The review article, “Designing carbon dots for enhanced photo-catalysis: Challenges and opportunities”, recently published in Chem, provides a comprehensive overview of the current understanding of the structure and properties of carbon dots (CDs) and their role in photocatalysis. Authored by researchers from Palacký University, VSB-TUO, and the University of Erlangen–Nuremberg (FAU), the paper highlights the critical properties that influence the design of CDs for photocatalysis. It also explores both experimental and theoretical approaches for investigating these structurally complex nanomaterials.
Carbon dots (CDs) are nanomaterials with unique optical and electronic properties that make them attractive for various applications, from medical diagnostics and cancer therapy to the development of LEDs and optoelectronic sensors. In their article, the authors focus on the potential of CDs in photocatalysis, an area of research that has seen a significant advancement in recent years. These ultra-small non-metallic nanomaterials are emerging as strong competitors to traditional metal-based semiconductor materials.
“Carbon dots offer a wide range of applications, with new opportunities opening up especially in the field of photocatalytic production of hydrogen, hydrogen peroxide or photoreduction of carbon dioxide. The article provides a deep insight into the relationship between the structure and activity of carbon dots and the development of methods for accurate adaptation of these structures, which can enhance energy transformation and its sustainable production. The article also emphasizes the importance of advanced experimental and theoretical methods, including machine learning, for further improvement of the photocatalytic properties of carbon dots and the introduction of circular systems that support the sustainability and efficiency of material recycling,” said the first author of the article Lukáš Zdražil.
The article also features German researchers, including Dirk M. Guldi, a leading expert in the field. Guldi, a professor at the University of Erlangen–Nuremberg (FAU), specializes in the development of carbon-based materials like fullerenes and carbon dots, which have the potential to convert sunlight into usable energy.
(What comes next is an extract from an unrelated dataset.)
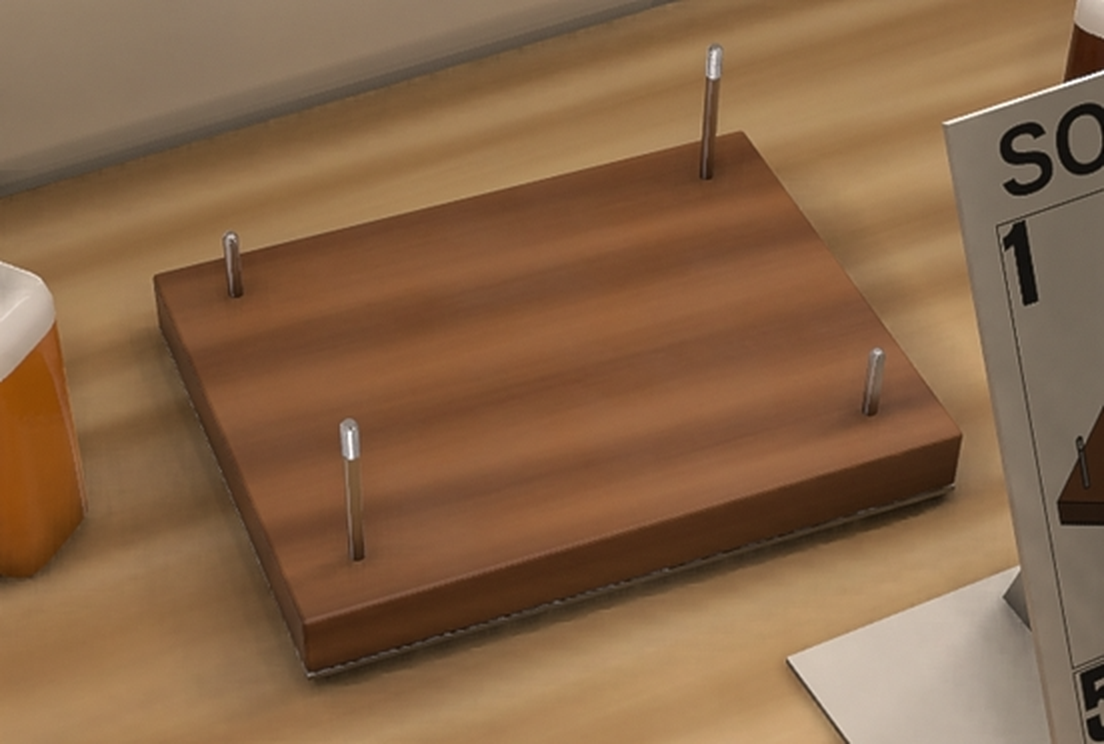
Lukáš Zdražil, a postdoctoral fellow during his stay in Erlangen, collaborated closely with Guldi and his team. “This article marks the first outcome of our joint scientific efforts, and we are continuing our collaboration in the experimental description of the optical properties of carbon dots,” said Zdražil, who is affiliated with both the Nanotechnology Centre at CEET VSB-TUO and CATRIN at Palacký University.
According to the researchers, however, understanding the photocatalytic activity of carbon dots and the design of efficient and precisely targeted structures remains a major scientific challenge. “Overcoming these obstacles is crucial for progress towards green and sustainable energy production using materials that are cheap, scalable and environmentally friendly. The optical and electronic properties of CDs can now compete with traditional metal-based semiconductors, which is extremely interesting for commercial applications,” added one of the corresponding authors Radek Zbořil.
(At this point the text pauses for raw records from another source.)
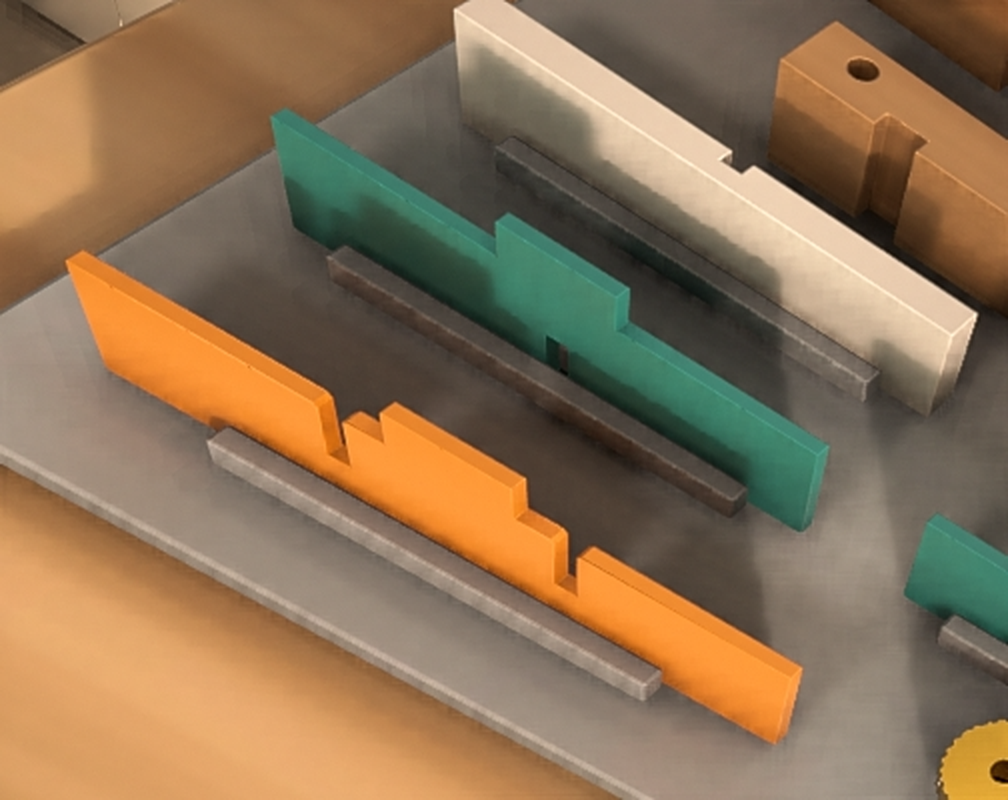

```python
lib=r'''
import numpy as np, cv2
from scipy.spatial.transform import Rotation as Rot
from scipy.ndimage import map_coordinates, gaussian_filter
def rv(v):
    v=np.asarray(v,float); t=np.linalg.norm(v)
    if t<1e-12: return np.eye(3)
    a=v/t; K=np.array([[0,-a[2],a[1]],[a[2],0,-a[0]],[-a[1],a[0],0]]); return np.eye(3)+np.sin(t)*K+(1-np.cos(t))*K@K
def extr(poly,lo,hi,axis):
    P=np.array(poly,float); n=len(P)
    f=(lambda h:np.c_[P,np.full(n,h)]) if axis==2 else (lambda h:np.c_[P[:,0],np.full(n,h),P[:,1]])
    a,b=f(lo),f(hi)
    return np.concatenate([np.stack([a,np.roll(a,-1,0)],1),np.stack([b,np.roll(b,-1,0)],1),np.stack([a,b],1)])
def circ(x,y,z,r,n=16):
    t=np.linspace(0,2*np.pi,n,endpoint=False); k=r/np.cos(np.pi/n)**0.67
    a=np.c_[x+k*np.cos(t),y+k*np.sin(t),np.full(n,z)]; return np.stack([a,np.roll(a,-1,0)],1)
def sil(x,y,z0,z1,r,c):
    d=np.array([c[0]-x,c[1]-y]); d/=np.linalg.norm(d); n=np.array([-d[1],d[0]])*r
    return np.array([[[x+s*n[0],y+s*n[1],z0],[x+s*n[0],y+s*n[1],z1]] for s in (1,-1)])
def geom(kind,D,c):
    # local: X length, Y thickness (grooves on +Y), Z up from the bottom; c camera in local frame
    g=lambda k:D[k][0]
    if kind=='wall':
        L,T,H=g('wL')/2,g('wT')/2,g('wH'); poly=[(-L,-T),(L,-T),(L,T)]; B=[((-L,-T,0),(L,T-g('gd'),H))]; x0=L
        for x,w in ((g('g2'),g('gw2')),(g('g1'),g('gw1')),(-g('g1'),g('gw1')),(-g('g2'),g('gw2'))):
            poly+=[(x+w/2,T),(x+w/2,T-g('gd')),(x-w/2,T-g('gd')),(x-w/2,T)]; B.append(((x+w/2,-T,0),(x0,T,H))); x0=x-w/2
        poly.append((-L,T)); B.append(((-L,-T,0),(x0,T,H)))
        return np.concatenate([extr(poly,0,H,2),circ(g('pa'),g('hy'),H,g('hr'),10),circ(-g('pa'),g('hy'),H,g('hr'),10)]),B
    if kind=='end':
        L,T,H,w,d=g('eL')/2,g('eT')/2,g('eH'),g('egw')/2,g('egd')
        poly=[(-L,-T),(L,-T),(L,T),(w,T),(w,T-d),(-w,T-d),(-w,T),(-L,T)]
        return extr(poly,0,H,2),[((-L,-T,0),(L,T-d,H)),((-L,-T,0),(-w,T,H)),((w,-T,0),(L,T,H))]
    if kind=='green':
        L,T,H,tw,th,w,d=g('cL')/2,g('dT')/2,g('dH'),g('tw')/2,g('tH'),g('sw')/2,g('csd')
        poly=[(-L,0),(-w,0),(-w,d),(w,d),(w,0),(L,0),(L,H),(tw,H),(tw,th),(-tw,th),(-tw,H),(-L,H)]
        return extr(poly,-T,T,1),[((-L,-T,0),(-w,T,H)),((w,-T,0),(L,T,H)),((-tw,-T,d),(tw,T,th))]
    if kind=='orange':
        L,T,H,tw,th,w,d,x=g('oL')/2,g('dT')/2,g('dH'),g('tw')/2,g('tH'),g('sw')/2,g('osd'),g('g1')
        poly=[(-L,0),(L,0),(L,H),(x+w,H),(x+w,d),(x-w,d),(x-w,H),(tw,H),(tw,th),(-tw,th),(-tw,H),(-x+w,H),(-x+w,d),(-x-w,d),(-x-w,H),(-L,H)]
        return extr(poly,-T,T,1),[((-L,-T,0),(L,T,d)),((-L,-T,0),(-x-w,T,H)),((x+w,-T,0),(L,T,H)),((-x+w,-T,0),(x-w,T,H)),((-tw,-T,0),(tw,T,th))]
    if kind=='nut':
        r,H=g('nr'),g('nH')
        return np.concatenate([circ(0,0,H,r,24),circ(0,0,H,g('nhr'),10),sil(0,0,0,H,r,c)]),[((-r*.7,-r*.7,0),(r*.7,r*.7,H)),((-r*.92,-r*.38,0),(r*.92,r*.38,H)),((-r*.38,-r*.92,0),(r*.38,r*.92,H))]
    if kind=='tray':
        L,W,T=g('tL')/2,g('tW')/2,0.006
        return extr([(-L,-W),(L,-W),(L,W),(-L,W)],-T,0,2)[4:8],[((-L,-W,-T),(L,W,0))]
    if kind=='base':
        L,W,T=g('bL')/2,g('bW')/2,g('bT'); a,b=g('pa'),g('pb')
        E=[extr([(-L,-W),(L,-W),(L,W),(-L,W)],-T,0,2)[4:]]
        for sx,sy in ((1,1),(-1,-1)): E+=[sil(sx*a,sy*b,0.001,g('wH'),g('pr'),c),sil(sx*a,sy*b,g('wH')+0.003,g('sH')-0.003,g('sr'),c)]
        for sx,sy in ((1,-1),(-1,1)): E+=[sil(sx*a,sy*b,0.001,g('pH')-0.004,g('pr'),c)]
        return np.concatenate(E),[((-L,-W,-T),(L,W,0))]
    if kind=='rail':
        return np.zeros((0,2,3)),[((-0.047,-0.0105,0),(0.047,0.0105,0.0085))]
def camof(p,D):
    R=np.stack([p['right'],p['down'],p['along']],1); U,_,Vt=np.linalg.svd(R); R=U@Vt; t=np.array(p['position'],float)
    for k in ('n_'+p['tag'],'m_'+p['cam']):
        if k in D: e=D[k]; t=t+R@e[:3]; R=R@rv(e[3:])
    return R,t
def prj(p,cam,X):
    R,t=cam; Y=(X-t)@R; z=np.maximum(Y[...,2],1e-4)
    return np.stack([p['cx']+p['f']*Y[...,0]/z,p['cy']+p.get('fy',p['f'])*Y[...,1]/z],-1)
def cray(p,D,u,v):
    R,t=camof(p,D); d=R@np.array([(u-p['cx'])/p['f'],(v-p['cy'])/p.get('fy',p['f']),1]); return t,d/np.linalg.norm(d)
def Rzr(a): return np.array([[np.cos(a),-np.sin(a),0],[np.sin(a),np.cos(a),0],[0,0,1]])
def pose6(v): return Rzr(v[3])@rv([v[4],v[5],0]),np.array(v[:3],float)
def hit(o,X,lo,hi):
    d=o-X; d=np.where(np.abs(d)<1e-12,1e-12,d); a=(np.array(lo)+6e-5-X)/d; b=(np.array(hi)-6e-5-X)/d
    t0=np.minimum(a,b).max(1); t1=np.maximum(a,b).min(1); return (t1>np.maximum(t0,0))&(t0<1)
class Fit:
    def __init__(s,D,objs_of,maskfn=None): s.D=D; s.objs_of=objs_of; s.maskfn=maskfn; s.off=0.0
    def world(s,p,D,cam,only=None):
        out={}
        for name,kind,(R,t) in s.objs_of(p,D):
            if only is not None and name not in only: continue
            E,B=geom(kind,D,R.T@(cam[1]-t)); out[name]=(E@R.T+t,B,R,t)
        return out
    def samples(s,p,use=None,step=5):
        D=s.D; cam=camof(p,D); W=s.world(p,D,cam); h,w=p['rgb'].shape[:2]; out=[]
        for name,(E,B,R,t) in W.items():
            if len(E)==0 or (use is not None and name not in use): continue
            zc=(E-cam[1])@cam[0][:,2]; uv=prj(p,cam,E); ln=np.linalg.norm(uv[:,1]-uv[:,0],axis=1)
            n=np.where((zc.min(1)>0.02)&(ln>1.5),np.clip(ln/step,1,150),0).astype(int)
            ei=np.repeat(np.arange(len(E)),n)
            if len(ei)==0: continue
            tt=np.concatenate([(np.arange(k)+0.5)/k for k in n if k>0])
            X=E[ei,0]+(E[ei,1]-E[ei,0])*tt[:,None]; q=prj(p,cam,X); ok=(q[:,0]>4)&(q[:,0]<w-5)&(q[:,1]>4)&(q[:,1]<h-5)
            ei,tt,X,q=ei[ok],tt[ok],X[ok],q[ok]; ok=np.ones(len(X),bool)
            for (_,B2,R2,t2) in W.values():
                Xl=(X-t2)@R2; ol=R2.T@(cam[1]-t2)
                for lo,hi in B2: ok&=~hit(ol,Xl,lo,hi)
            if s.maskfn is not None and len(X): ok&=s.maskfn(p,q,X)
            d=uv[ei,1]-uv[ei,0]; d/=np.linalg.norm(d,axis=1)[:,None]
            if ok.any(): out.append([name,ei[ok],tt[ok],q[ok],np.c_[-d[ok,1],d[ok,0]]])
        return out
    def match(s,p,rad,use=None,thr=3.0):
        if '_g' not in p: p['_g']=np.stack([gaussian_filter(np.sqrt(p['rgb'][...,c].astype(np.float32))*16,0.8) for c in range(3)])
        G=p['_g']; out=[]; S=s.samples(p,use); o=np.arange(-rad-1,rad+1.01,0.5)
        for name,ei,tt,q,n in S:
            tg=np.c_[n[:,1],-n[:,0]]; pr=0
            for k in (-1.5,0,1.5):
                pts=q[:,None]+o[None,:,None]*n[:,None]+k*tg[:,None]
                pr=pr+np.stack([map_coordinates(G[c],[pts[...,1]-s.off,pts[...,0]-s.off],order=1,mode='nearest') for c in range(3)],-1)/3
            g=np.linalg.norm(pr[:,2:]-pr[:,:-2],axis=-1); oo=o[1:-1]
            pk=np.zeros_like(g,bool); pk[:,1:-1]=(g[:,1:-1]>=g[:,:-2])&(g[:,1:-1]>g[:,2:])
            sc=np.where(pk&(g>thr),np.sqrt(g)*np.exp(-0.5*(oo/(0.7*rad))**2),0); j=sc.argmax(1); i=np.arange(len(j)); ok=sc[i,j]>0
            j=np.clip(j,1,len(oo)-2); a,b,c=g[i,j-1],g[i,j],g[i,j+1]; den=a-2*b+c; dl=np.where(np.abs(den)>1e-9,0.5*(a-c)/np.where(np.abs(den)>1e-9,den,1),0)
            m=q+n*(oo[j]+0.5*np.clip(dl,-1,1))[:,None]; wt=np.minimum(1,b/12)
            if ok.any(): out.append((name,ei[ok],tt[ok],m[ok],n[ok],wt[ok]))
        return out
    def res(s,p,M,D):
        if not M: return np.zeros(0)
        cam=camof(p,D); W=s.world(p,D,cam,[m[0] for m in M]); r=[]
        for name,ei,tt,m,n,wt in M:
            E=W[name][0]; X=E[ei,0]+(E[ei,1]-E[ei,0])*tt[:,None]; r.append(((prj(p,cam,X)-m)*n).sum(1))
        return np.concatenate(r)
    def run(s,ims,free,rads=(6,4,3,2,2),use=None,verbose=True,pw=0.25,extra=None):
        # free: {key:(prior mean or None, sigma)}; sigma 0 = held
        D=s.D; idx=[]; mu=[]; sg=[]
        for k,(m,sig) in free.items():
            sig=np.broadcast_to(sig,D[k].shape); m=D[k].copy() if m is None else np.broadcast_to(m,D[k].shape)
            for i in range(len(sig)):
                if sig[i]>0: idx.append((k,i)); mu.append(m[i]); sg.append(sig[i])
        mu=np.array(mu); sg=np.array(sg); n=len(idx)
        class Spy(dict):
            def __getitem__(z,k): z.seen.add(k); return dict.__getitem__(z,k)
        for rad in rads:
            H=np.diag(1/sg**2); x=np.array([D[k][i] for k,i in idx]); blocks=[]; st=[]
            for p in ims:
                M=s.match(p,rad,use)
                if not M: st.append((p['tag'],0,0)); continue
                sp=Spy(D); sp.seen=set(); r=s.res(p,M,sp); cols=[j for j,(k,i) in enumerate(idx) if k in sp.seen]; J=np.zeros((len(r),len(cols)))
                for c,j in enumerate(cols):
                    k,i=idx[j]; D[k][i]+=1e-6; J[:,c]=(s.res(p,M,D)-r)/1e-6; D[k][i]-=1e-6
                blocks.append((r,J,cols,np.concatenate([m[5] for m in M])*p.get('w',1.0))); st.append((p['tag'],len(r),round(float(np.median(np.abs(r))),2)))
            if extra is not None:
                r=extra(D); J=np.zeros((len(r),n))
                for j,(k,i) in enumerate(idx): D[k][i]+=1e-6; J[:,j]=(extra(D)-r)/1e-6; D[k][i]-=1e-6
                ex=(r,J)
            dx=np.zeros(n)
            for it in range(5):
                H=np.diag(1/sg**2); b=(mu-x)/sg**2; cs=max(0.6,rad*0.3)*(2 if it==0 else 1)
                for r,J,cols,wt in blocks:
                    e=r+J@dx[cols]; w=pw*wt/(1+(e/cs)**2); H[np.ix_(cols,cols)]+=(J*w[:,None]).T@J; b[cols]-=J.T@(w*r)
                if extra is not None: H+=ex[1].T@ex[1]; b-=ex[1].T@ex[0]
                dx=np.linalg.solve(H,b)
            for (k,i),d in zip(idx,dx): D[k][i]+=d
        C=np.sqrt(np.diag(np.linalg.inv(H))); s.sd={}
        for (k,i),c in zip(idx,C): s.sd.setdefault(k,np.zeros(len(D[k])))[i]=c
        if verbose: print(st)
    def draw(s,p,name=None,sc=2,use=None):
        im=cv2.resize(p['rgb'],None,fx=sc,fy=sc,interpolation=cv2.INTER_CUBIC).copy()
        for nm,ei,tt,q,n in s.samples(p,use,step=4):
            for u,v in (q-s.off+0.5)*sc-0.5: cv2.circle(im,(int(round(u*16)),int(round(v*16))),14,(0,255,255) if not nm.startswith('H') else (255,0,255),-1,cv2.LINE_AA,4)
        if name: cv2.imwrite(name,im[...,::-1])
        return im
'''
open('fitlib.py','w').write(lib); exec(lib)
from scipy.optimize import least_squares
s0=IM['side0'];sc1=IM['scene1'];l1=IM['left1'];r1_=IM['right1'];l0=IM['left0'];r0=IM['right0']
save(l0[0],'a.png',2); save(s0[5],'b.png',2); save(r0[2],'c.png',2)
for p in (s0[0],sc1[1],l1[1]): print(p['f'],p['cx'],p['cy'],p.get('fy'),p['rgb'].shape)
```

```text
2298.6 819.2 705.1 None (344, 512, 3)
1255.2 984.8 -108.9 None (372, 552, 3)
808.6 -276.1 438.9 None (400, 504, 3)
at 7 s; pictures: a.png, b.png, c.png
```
Scientists have long recognised the value of combining experiments with theoretical calculations. “Modelling the properties of carbon dots is a very difficult task due to their complex and ambiguous structure. However, computational models offer valuable insights into the physico-chemical processes occurring within the dots. Thanks to advanced computational technology, researchers can now integrate data from molecular dynamics simulations, quantum chemical calculations and artificial intelligence analyses with experimental results. This greatly accelerates the development of new, catalytically active carbon dots,” added Michal Otyepka from the IT4Innovations National Supercomputing Center at VSB-TUO and CATRIN at Palacký University.